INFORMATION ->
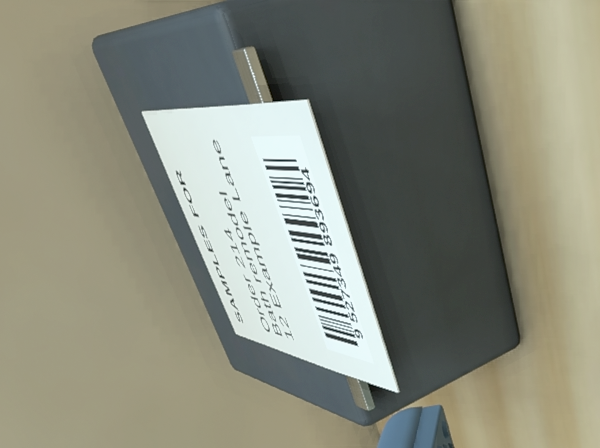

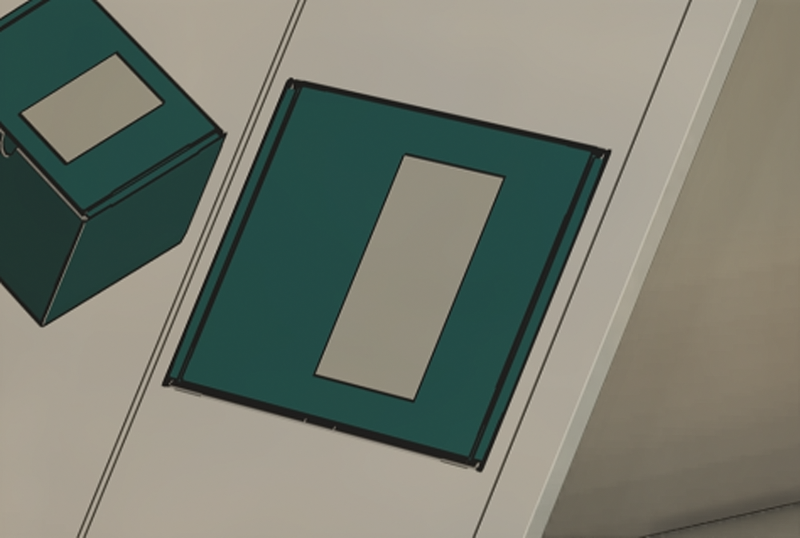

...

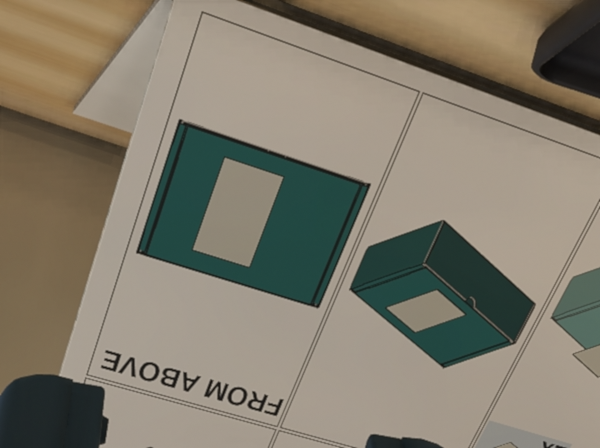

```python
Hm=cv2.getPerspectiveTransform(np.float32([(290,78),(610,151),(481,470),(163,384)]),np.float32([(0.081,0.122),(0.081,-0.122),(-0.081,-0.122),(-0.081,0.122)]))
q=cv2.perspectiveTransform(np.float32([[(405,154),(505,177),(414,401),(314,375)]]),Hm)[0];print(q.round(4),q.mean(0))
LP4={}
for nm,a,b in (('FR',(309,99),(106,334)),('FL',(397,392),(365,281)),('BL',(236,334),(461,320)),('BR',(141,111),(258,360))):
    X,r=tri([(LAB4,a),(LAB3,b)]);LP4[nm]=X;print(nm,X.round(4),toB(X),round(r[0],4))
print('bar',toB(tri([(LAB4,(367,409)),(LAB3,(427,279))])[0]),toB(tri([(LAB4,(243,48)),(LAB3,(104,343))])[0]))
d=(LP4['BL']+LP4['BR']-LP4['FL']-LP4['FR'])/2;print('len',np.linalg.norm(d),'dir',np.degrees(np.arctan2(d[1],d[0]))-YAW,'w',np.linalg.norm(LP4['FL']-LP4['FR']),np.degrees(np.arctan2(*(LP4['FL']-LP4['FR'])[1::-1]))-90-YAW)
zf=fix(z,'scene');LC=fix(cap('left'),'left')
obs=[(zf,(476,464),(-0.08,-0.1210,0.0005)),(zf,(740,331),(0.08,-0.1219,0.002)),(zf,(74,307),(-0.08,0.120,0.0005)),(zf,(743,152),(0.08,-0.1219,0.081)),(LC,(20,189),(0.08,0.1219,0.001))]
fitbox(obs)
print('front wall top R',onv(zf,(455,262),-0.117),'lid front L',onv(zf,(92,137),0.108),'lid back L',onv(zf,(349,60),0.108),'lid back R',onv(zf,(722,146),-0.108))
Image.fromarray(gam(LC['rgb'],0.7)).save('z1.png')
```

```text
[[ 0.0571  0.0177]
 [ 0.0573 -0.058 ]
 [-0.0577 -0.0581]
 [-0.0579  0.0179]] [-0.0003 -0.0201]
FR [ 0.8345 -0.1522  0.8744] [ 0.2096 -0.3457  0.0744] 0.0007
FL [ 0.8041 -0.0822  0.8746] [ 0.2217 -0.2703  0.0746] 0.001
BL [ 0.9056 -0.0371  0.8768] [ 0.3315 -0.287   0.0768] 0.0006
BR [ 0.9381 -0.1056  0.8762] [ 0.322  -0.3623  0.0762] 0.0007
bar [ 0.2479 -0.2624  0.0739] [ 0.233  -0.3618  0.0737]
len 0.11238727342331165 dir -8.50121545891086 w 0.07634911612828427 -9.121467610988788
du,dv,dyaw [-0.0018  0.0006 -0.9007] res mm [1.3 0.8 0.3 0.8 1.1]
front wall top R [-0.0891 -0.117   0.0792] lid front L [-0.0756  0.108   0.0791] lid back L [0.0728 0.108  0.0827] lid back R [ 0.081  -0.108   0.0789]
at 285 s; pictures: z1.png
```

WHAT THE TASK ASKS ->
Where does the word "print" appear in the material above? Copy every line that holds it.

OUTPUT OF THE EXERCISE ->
q=cv2.perspectiveTransform(np.float32([[(405,154),(505,177),(414,401),(314,375)]]),Hm)[0];print(q.round(4),q.mean(0))
    X,r=tri([(LAB4,a),(LAB3,b)]);LP4[nm]=X;print(nm,X.round(4),toB(X),round(r[0],4))
print('bar',toB(tri([(LAB4,(367,409)),(LAB3,(427,279))])[0]),toB(tri([(LAB4,(243,48)),(LAB3,(104,343))])[0]))
d=(LP4['BL']+LP4['BR']-LP4['FL']-LP4['FR'])/2;print('len',np.linalg.norm(d),'dir',np.degrees(np.arctan2(d[1],d[0]))-YAW,'w',np.linalg.norm(LP4['FL']-LP4['FR']),np.degrees(np.arctan2(*(LP4['FL']-LP4['FR'])[1::-1]))-90-YAW)
print('front wall top R',onv(zf,(455,262),-0.117),'lid front L',onv(zf,(92,137),0.108),'lid back L',onv(zf,(349,60),0.108),'lid back R',onv(zf,(722,146),-0.108))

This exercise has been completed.